The second statement reveals to me why the period of hibernation takes so long. We do not stand in front of a tree, shouting, “Grow, damn you, grow!” and we recognize the futility of wishing a broken foot to heal in a day. But in myself and in so many of my friends I’ve encountered an unwillingness to acknowledge that even having sloughed off an old level of consciousness, it takes a long time to grow a new one.
It could be argued that my own railing against the culture exhibits the same blindness to process as that of a person yelling at a broken foot: the culture is broken, and shouting ain’t gonna fix it. But there are two differences.

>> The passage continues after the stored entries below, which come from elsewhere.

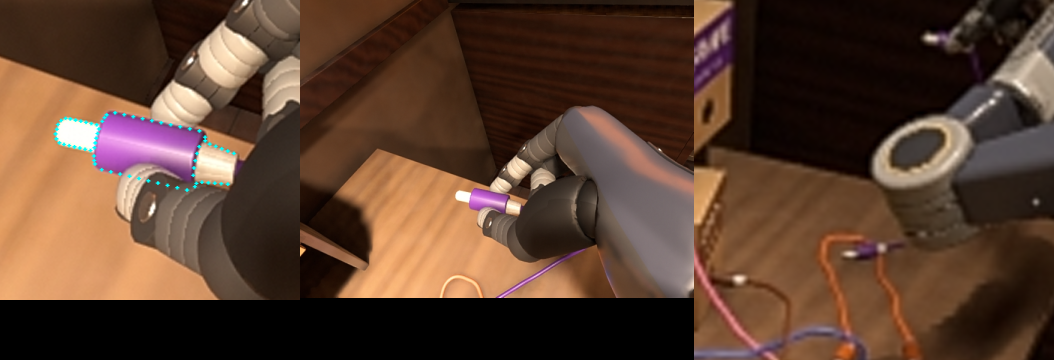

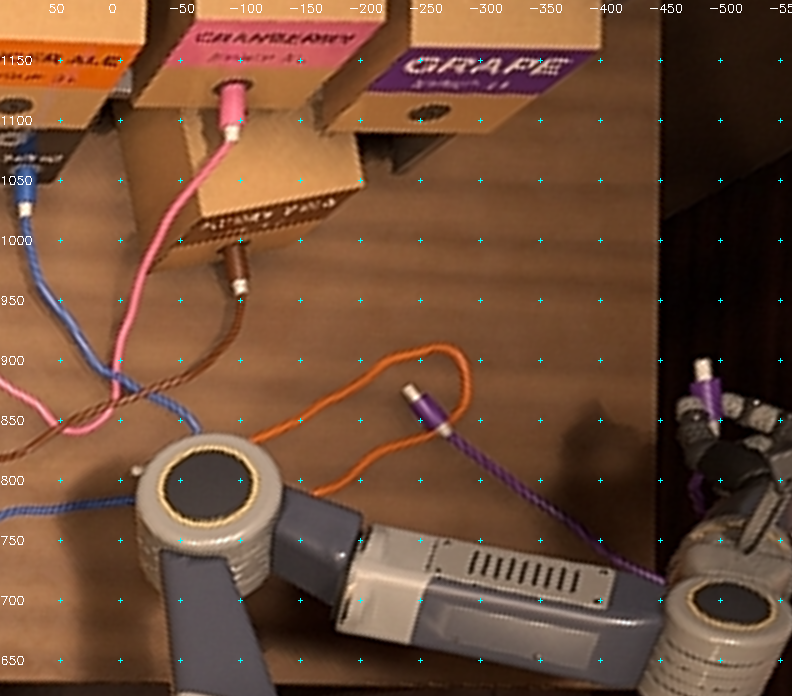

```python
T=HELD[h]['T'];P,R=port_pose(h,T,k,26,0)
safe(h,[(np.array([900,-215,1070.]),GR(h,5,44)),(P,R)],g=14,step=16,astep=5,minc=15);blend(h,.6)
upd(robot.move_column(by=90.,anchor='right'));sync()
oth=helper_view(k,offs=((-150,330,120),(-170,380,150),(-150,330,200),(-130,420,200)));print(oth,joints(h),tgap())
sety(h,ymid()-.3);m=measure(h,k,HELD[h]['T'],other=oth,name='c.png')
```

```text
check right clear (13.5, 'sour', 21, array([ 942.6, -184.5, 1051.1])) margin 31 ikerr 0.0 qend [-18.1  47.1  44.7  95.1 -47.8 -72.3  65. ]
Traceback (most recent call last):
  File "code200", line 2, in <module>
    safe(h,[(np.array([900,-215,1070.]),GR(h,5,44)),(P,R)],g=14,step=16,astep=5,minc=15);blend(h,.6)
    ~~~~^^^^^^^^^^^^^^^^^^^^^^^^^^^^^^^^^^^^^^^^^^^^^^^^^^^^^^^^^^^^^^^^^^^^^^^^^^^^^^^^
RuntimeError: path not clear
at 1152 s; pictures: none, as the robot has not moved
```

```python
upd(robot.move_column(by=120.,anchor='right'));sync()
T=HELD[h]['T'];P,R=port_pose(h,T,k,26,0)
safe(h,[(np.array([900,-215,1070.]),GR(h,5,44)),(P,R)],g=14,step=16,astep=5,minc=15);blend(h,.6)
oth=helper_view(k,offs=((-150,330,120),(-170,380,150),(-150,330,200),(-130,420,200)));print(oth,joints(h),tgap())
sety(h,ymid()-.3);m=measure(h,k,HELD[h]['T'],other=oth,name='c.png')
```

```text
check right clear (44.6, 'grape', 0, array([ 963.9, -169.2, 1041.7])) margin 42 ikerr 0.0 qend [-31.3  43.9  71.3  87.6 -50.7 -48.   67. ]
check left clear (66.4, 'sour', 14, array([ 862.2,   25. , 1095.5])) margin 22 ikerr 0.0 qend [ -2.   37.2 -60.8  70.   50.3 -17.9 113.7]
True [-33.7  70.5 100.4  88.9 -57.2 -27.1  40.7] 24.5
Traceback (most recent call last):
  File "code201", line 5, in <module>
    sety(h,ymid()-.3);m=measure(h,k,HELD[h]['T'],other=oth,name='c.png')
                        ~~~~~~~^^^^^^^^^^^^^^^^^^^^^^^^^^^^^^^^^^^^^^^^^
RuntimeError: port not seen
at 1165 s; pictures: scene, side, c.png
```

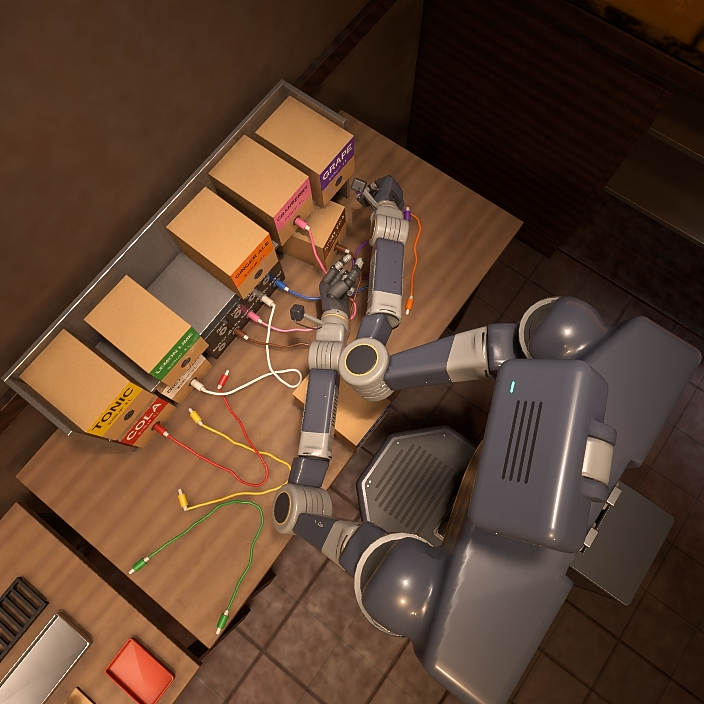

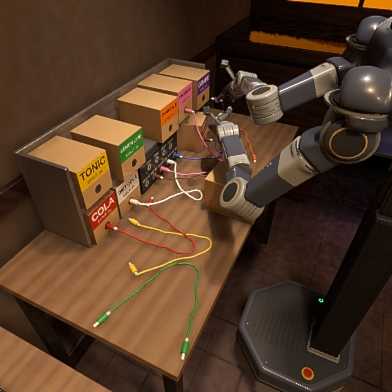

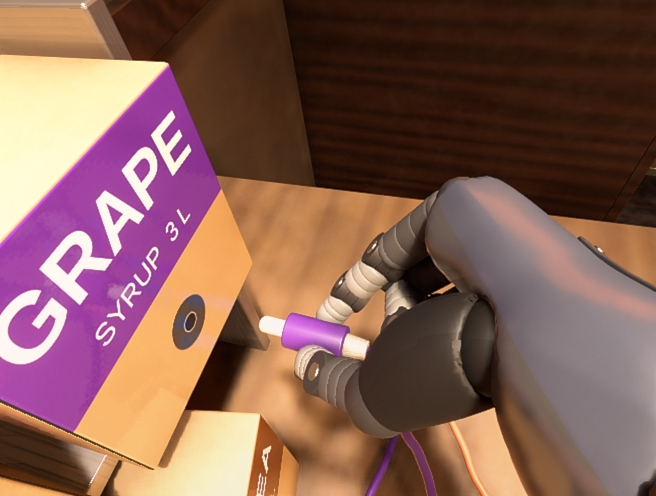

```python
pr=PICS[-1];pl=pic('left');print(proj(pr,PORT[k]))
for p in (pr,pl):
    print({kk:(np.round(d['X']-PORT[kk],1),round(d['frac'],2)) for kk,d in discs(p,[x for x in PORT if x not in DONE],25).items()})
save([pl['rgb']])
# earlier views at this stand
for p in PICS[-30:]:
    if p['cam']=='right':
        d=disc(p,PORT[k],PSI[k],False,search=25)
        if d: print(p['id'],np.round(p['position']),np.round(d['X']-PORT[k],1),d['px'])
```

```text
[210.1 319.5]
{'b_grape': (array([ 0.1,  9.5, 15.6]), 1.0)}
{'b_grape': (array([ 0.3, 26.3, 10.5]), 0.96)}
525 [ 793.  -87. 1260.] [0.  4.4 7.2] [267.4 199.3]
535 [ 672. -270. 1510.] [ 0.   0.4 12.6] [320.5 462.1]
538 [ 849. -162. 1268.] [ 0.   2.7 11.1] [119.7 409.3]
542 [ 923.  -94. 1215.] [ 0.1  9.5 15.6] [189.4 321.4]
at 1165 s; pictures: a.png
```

The first is that if a person continues to pretend against all evidence that his foot is not broken, he may re-break it, as I did high jumping. Had I allowed my foot to heal through the fall during my last year jumping, I could have jumped in the spring. I may even have fulfilled my potential as a jumper. I will never know. It might have been appropriate for my coach just that once to yell at me. Not at my foot, but at me for not listening to my foot.
The second difference is that there is a distinction to be made between shouting from frustration, and shouting because a house is being destroyed and no one is paying attention. Another way to say this is that given enough time—perhaps ten thousand years—even my father could probably heal, but what about the people whose souls he murders in the meantime? And what about the secondary damage caused by those whose own destructiveness had its genesis in the violence he did to them: my siblings, for example, when they pass on damage to their children. In contrast to the Buddhists on the panel who blew the question about compassion, my loyalty lies with the innocent, and I need to do whatever I can to stop the damage.
It’s a fine line to walk, that of waiting for the arrival of understanding—for kairos—and the need for action. I am active now. In my twenties I was not. I believe my present level of energy is a result of having fallen deeply into my lethargy then. Had there been no time of sleep, there could not now be this time of awakening, but instead I would still be as I was before, turning most of my energy inward to maintain the imprisonment of my own emotions.
I need to now step away from much of what I’ve just been saying. To believe for a moment that what I was doing in Nevada and after constituted “lazing about,” or “inaction,” makes plain another form of silencing, once again of the unseen. Hidden here is the absurd presumption that to flip burgers or repair televisions is more important and difficult than to shake off the effects of a coercive upbringing and education, and insofar as possible to vomit out the internalized voices of a coercive and deeply violent culture. This is but one more way we value production over life.